第9回(2022年度)定時会員総会のご報告
群馬ニュービジネス協議会 第9回(2022年度)定時会員総会
令和4年5月26日(木)
特別講演:『中国、ロシア、日本を取り巻く国際情勢について』
講師:朱 建栄 氏
東洋学園大学グローバル・コミュニケーション学部教授
いま世界では、ロシアによるウクライナへの侵攻、新たな米中の対立など国際政治、外交などにおいていろいろな動きがあるけれども、根底にあるのは、「経済と技術の競争」であるといえるだろう。アメリカは非常に戦略的な国であり、それゆえに100年以上の間世界ナンバーワンの地位を維持してきたのだが、これまでになく中国の台頭に危機感を持っている状況だ。これを念頭において世界情勢を考える必要がある。
いまはまさに「第4次産業革命」の時代だ。18世紀以降、水力や蒸気機関による工業の機械化が起きた第1次産業革命。20世紀初頭、電力を用いた大量生産が始まった第2次産業革命。1970年代初頭から電子工学、情報技術、オートメーション化による第3次産業革命。この第3次産業革命では、実は日本が世界をリードしていた時期もあった。今はさらにIoT、ビッグデータ、そしてAI(人工知能)による技術革新の時代だ。その「第4次産業革命」の時代を迎え、世界は100年未曾有の転換期を迎えている。

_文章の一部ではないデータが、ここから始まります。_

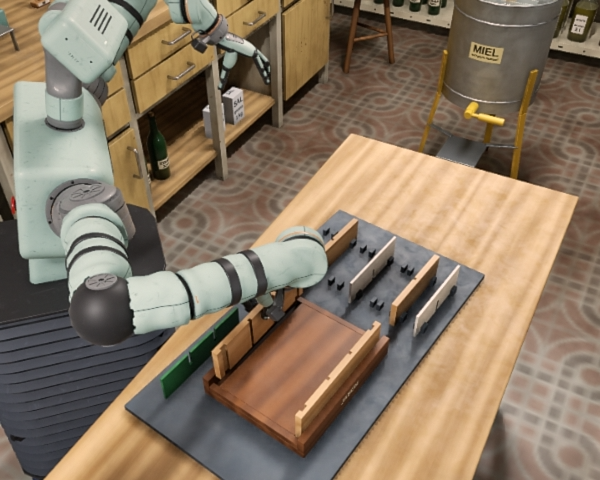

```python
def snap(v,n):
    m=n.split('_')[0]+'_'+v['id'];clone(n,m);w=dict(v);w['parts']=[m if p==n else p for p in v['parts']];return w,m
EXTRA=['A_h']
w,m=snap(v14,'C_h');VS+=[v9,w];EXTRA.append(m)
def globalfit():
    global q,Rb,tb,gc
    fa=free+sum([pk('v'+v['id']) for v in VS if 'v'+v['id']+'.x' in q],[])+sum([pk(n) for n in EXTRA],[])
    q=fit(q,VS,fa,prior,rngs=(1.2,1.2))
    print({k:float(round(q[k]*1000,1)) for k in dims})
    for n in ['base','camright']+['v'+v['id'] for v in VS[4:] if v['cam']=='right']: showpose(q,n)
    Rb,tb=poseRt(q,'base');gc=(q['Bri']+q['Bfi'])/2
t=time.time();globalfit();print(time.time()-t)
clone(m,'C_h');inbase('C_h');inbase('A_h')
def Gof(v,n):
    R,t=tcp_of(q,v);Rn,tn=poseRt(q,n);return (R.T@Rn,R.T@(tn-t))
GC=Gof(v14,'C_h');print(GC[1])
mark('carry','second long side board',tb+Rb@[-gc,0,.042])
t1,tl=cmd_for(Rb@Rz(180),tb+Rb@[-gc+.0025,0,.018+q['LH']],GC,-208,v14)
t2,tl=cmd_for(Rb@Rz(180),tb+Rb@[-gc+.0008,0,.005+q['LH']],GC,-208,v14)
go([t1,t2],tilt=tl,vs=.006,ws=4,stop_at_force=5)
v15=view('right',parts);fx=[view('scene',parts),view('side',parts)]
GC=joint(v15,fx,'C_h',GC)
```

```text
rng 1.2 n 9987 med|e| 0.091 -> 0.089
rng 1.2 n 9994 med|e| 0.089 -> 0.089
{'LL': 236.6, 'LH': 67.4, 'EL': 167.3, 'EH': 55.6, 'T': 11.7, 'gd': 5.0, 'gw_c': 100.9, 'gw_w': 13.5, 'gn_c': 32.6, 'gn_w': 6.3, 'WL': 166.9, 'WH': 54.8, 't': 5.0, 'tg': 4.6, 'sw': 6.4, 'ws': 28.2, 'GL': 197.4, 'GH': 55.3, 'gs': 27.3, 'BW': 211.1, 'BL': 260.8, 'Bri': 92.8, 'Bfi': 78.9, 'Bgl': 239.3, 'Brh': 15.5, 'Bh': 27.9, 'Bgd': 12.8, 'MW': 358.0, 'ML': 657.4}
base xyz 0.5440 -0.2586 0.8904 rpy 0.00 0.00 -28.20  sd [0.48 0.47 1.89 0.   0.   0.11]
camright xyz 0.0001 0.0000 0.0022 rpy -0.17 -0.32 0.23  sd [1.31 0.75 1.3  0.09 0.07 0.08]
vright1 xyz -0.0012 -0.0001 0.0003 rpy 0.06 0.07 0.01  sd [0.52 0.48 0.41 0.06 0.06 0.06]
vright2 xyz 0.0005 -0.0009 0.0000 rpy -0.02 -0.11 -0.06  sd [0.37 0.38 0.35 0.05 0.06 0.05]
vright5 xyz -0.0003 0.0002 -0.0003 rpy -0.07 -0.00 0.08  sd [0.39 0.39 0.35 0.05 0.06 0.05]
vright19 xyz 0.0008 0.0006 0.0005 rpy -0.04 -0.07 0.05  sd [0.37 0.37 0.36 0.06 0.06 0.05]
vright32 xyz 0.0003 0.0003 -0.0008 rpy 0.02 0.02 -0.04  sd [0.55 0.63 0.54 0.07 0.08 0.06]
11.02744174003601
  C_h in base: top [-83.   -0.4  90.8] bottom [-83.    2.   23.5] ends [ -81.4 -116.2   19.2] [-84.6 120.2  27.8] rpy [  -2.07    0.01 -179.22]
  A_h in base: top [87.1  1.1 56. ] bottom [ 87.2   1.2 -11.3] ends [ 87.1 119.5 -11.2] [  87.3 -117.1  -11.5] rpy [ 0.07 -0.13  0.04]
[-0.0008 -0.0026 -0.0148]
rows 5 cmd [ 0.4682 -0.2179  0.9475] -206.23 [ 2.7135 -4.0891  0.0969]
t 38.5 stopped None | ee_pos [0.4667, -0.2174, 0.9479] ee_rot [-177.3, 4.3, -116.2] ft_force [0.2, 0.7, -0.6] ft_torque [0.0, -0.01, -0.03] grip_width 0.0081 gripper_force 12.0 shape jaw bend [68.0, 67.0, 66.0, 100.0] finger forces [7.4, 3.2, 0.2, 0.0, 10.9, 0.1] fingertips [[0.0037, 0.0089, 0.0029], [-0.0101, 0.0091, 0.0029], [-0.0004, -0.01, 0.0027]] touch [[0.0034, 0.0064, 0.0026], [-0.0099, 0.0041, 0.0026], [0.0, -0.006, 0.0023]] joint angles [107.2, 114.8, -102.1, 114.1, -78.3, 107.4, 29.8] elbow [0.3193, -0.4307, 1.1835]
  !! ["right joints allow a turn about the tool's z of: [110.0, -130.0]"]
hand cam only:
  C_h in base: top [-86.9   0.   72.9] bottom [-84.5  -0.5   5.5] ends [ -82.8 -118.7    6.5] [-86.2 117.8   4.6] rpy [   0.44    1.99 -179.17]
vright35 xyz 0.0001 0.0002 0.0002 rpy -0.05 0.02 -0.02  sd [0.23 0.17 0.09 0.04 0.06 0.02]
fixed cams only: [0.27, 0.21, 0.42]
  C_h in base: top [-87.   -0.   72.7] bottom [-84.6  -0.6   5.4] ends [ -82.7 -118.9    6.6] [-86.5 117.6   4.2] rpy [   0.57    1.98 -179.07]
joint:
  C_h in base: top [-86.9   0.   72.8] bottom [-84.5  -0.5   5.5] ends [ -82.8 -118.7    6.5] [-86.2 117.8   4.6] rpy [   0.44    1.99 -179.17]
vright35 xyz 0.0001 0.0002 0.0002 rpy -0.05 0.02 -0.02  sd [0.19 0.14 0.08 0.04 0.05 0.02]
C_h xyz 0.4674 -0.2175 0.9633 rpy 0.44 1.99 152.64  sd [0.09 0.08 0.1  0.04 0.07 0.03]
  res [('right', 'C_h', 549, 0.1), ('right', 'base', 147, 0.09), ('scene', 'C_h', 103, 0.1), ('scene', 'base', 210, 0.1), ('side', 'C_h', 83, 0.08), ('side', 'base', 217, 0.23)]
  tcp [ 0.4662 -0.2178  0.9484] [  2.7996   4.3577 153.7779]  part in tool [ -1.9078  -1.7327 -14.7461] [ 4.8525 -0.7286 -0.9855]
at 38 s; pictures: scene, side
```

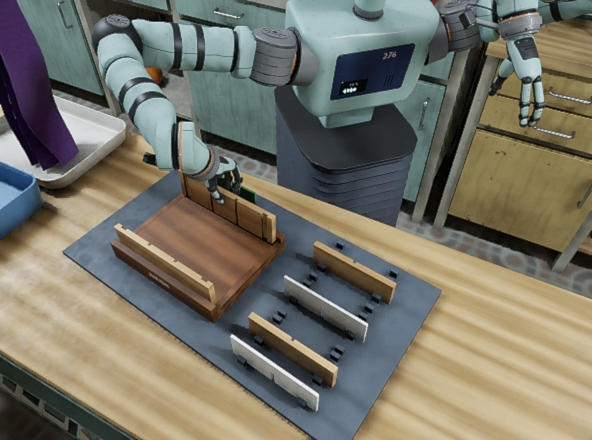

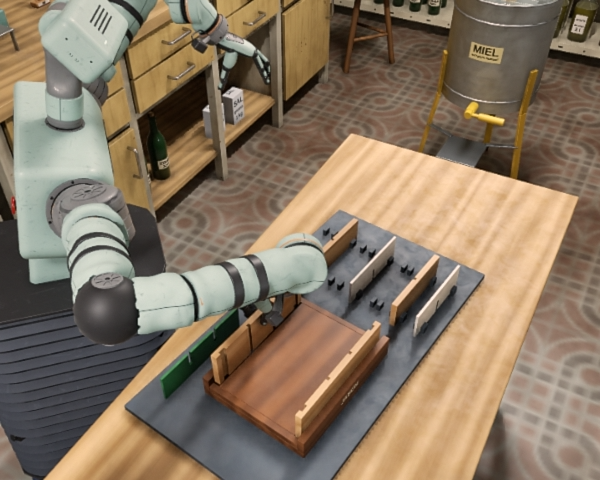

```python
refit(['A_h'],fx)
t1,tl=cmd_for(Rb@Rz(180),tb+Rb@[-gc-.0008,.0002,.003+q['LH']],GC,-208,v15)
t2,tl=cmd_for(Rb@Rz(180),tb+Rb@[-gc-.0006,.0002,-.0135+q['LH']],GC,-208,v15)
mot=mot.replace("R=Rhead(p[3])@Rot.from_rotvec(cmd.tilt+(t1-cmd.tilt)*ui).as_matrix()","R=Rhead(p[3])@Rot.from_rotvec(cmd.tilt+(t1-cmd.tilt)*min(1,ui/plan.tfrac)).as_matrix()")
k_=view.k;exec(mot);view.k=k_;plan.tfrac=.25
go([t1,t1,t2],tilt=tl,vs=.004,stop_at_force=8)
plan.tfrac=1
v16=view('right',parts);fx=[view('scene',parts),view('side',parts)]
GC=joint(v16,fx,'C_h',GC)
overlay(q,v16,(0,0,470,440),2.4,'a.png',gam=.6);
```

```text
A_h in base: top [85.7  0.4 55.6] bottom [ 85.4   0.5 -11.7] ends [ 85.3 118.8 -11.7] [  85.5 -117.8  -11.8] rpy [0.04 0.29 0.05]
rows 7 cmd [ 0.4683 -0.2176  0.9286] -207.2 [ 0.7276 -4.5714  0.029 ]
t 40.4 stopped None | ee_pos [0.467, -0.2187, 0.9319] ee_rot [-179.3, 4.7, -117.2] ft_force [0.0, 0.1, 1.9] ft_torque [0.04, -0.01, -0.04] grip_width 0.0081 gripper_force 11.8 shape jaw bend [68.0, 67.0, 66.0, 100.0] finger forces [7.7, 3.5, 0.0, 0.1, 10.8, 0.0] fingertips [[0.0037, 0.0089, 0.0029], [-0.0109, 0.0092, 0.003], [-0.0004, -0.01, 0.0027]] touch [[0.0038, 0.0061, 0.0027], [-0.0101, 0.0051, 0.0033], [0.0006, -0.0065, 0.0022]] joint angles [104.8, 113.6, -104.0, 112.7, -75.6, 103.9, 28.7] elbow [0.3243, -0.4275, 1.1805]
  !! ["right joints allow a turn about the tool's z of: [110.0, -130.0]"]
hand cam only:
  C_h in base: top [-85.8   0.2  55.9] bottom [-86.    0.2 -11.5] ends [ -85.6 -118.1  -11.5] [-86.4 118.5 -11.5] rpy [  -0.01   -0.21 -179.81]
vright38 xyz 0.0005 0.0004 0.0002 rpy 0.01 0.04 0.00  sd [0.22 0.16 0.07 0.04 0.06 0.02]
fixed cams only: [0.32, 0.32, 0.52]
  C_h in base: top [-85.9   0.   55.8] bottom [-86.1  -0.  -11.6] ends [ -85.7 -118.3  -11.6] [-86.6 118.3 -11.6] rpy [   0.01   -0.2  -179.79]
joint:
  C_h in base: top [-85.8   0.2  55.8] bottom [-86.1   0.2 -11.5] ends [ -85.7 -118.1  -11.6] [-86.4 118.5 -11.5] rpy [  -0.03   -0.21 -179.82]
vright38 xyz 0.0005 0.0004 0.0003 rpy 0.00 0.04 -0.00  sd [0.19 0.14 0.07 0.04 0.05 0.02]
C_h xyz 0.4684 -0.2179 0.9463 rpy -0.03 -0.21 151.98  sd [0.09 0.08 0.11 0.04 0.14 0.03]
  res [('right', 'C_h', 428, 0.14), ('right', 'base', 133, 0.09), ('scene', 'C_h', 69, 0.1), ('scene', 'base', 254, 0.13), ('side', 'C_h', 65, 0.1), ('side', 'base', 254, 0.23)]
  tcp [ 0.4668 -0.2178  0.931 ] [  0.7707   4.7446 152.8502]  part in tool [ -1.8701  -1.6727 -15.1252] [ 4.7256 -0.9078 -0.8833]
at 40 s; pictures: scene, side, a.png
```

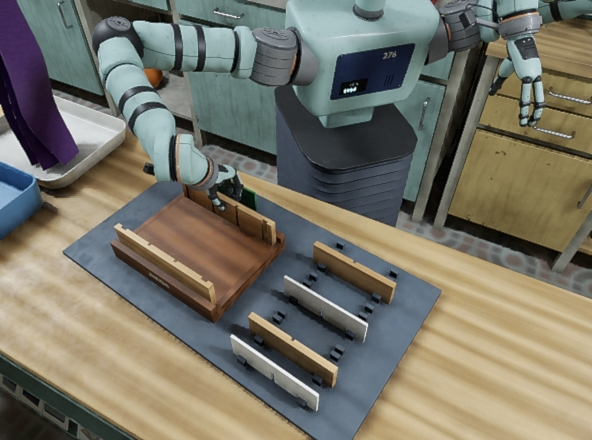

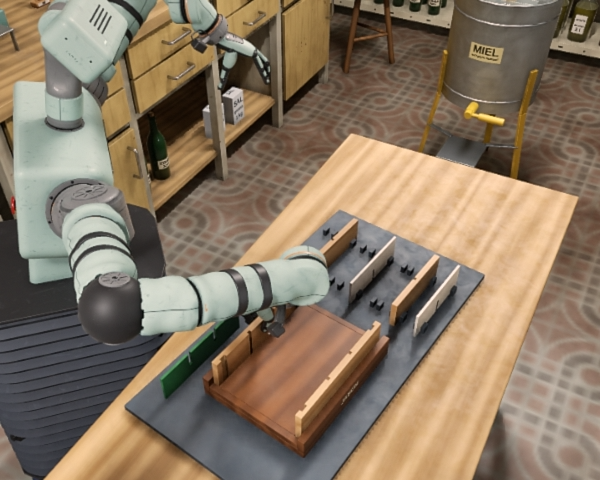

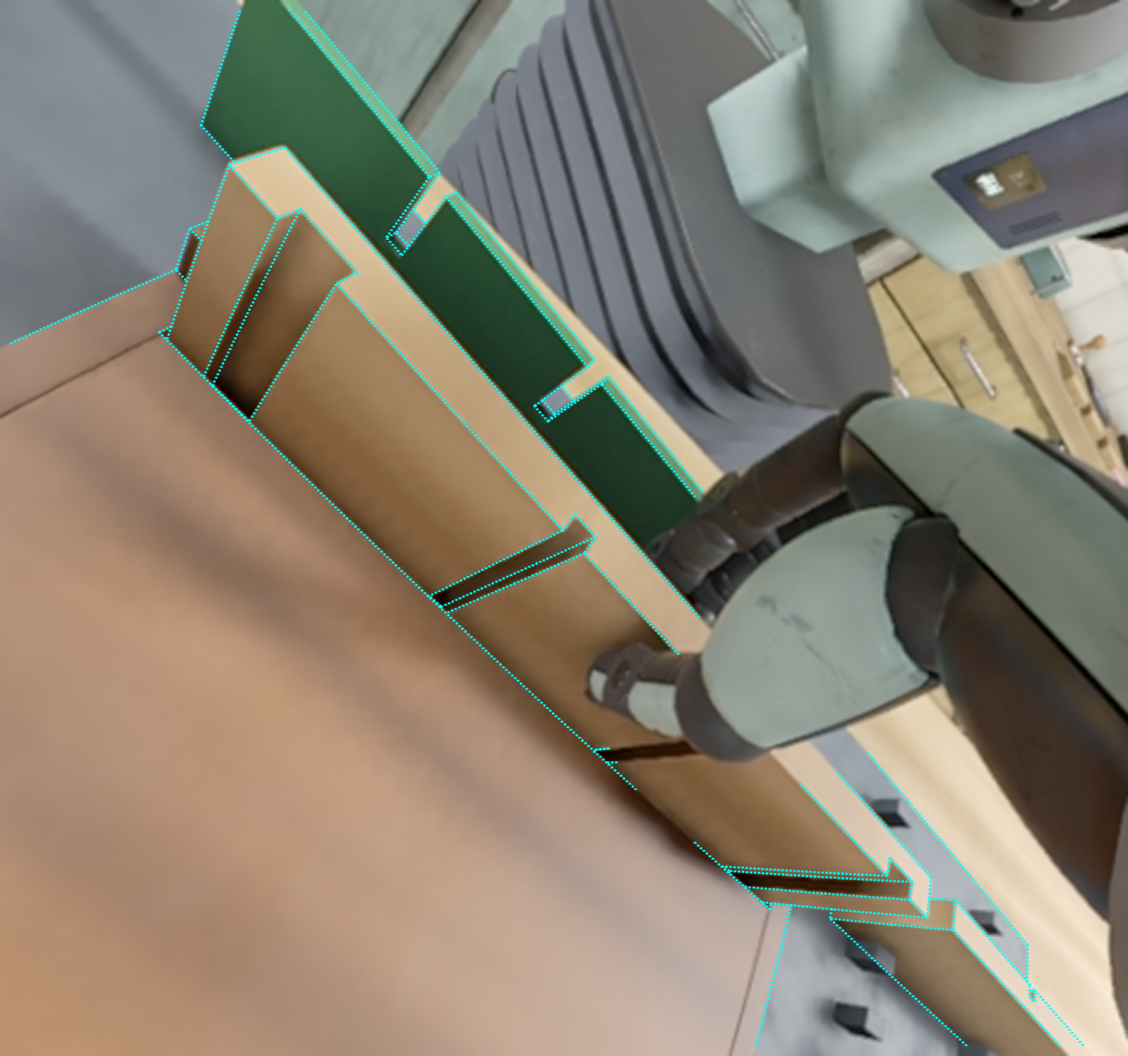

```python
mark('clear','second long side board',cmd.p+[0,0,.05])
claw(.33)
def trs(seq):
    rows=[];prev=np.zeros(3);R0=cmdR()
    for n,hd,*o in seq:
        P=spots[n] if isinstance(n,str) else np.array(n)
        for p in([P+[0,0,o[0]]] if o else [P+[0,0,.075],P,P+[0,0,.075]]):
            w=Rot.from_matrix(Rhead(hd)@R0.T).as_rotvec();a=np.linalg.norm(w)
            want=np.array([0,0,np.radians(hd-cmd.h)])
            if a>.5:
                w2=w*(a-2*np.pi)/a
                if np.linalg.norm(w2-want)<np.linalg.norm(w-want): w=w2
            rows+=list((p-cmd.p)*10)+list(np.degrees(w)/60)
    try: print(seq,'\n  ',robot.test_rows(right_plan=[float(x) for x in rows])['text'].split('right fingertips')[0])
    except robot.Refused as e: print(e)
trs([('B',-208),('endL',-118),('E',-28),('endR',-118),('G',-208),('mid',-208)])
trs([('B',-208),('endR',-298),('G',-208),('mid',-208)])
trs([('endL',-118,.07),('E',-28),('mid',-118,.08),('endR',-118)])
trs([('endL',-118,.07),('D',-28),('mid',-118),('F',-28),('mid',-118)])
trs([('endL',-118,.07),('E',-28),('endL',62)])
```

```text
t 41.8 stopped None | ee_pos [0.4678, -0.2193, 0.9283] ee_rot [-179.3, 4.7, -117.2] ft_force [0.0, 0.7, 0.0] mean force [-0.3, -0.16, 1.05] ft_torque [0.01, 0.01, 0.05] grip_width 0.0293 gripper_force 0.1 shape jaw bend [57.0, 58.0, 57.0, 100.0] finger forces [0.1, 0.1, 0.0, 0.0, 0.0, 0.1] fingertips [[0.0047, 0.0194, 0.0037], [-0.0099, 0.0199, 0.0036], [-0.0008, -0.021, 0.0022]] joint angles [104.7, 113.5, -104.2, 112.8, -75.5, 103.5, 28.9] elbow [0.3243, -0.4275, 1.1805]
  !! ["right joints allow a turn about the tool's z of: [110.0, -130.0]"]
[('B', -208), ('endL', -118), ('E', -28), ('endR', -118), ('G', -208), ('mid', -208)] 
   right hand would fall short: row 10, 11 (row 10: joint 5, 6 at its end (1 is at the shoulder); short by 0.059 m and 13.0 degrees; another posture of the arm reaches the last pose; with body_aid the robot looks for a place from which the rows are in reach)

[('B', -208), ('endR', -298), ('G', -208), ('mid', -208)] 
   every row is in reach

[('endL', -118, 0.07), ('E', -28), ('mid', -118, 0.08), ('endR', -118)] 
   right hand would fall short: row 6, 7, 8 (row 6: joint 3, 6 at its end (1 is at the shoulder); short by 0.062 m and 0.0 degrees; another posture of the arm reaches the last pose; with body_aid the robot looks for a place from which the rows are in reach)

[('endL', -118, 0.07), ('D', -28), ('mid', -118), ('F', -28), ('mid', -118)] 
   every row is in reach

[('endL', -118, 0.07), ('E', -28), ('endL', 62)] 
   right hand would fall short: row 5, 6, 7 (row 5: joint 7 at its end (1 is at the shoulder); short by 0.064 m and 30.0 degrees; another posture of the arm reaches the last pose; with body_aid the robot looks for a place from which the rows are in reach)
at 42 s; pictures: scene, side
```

イスラエル・ヘブライ大学のハラリ教授は『ホモ・デウス』という著書の中で「データ至上主義」という言葉を唱えた。これによれば、自由資本主義と共産主義は、対立するイデオロギーではなく、本質的には“競合するデータ処理システム”だという。資本主義は分散処理を利用、共産主義は国家経済による集中処理なのだ。これから先、データ処理の条件が変わっていけば民主主義さえ衰退していくかもしれない。選挙制度や政党など従来の制度が廃れ、政治家の力はますますなくなっていくかもしれない。
そんな中で、米中の競争はこれからの10年の世界を左右するだろう。中国のGDPはドル換算で21年末時点でアメリカの77%、日本の3倍以上にもなった。購買力平価でいうとアメリカの120%以上である。5Gという先端技術において中国は長期戦略で育ててきた。今世界で一番5Gの特許を持っているのは中国のファーウェイ。3番目も中国のZTE。この全10社の中には日本もアメリカも1社も入っていない。こういうところでアメリカはやはり焦燥感、危機感にあおられ、今後いろいろな形で揺さぶりをかけてくるだろうが、中国は毎年自国のGDPが1.5%を上回れば2030年までにアメリカに追いつけると息巻く。そのために、その間はアメリカとの直接対立を避けるべく、柔軟に立ち振る舞っていくだろう。過去にも中国はそうしてきた。大国のしたたかさ、しなやかさを知っておく必要がある。
では日本はこれからどうすべきか。経済同友会前代表幹事小林喜光監修の本『危機感なき茹でガエル日本 過去の延長戦に未来はない』によると、日本は①守りの意識が強すぎる ②自ら作った壁に縛られる ③コンセンサス主義は「民主主義」ではない、と分析。携帯電話やATMに見る技術の「ガラパゴス化」では日本経済は失速の大損をしている。コンセンサスを重視するあまり経営判断がスローになりビジネスチャンスを逃している。若手起業家には耳の痛い話ではあるが、経済成長への執着心・ハングリー精神を持って、世界に向けスピーディにチャンスをものにしていって欲しいと思う。
ここ群馬県でも優れた技術が多数あることを知っている。米中対立、さらに中国の発展をチャンスととらえ、ニュービジネスの一環として新しい可能性を一緒に討論できたら私も光栄である。